Steve Hewins started his own travel agency in his apartment after graduating from college, and then moved to Commercial Street in 1982. After 24 years, he sold the agency to AAA Northern New England and then went to work for the auto club, running that aspect of the business for six years. Hewins said he was asked to fill in as interim director for Portland’s Downtown District last summer and then was named executive director in November. There are 604 property owners in the district who pay an annual assessment, providing an annual budget of about $750,000. The district has three full-time employees and also hires downtown visitor guides in the summer.

Q: What is the Downtown District and how is it funded?

A: A lot of people don’t understand how PDD is funded and who we are. We’re funded by a surcharge that property owners in the district pay. We’re not funded by the city and taxes and we really represent the people who own property in the downtown district. The focus we’re on now is developing the Congress Street area. It’s sort of like reinventing Portland’s original Main Street, being reinvented around the restaurants and the arts. I don’t think we’re seeing Old Port Part II, what we’re seeing is its own identity develop and fixing things that need to be fixed. We don’t spill over into other parts, like everything east of Franklin Street, such as India Street.

Q: What’s your chief focus?

A: The major issue that we focus on is keeping the place clean and safe. We try to make sure that, at this time of year, we get snow removed from sidewalks and parking places, contracting with the city for the extra services, so that people have access to businesses. There’s also the safety aspect, to make sure we have adequate police patrols and that sometimes means getting into social service issues, with homelessness and panhandling that can detract in some ways from the vibrancy of downtown.

Q: Is safety a big issue downtown?

A: It’s kind of a question of keeping our reputation (for safety) intact. It’s the issue of safety and the perception of safety, as well. There was that incident (in November) of the production manager for Elvis Costello, he got attacked almost outside our office (on Congress Street) and that was an issue of overly aggressive panhandling. It’s not just people from London or California; we want people from Buxton and North Yarmouth who come to Portland to shop and eat to feel safe.

Q: Portland has developed a national reputation for its restaurants. How does that factor into attracting people to visit downtown?

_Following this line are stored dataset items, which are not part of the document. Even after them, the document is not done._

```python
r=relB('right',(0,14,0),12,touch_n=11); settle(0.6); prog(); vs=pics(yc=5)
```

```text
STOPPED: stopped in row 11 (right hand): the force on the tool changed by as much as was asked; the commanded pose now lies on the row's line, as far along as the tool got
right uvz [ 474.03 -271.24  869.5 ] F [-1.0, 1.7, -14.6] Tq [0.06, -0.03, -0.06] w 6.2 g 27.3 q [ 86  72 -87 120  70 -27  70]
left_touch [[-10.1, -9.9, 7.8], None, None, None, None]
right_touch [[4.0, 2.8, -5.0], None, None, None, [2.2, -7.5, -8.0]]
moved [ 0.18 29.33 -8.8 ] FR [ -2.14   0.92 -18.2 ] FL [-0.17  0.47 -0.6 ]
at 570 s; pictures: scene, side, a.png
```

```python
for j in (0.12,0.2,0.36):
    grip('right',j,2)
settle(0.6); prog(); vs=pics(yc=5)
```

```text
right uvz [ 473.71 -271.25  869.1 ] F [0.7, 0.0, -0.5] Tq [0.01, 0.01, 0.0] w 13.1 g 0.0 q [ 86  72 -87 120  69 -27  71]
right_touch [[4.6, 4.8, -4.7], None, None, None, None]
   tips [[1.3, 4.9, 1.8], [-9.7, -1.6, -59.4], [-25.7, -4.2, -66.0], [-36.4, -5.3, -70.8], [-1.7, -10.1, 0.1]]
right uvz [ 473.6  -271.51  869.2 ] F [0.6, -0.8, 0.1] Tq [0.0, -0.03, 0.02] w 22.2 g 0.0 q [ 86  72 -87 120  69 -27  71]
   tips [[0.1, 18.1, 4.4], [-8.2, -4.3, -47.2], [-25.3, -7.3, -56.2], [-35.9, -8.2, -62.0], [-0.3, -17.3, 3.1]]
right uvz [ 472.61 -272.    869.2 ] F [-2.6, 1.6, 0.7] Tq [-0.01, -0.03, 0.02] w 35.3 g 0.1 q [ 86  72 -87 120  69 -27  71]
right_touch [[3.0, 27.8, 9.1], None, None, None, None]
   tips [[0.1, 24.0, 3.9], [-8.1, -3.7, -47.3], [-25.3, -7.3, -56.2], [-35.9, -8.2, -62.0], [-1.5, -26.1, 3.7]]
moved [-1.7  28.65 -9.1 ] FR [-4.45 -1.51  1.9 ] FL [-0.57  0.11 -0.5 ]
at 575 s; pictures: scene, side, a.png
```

A: It’s a known thing that people travel for things like food. And we wouldn’t have the number of restaurants we have or the diversity of the restaurants but for the people who travel here. A city of 60,000 or so couldn’t support all these restaurants. We try to encourage people to look into what else Portland offers – the cultural aspect, the creative Portland side, whether it’s the Portland Museum of Art or the Maine Historical Society or the other buildings and culture and the eclectic shopping that we have here. Those are all additional hooks to retain people here. We don’t have the chain stores and that positions us well for competing with the Maine Mall and the off-peninsula strip shopping centers.

Q: What is the district’s role beyond safety and cleanliness?

A: We do a lot of the big events and our focus going forward is on those big events and to partner with others on them. For instance, we do the Old Port Festival and we’re looking to enhance that and take some of the stuff that we’ve learned and re-set some of the things were doing. We also did the Christmas tree-lighting and things like First Friday Art Walk, helping with the idea to close Congress Street for that this month. That couldn’t have happened without the PDD, so I see us doing more of those collaborative-type of events that draw a lot of people and publicize Portland. We don’t have a huge staff or budget, but we’re going to focus on events where we can partner with other organizations.

Q: What are your plans for the Old Port Festival?

A: We’re still keeping the family atmosphere, but we also want to celebrate the things that are Portland and highlight the businesses of Portland and change some other aspects – it might be a multiple-day event.

Q: There are a lot more hotels downtown than there were even a decade ago. Is that an asset, or are you worried about a lot of those rooms going vacant from January to June every year?

A: You used to come to Portland and stay out by exit 48, so it’s great to have hotels right downtown.

I know the hoteliers are concerned about filling the rooms year-round, but filling the rooms in February and March and developing the visitor industry into a year-round industry is critical to Portland. Maine has a seasonality to it, but Portland has a potential to bridge that seasonality and become a hub for visitors to come stay here in Portland and maybe use it as a base to go to North Conway one day or Boothbay another day. The hoteliers are extremely bullish on the next 10 years in Portland and we have to focus hard on that year-round aspect. It’s going to be driven by people who need to fill seats in their restaurants and rooms in their hotels all year and we want to build a platform for that.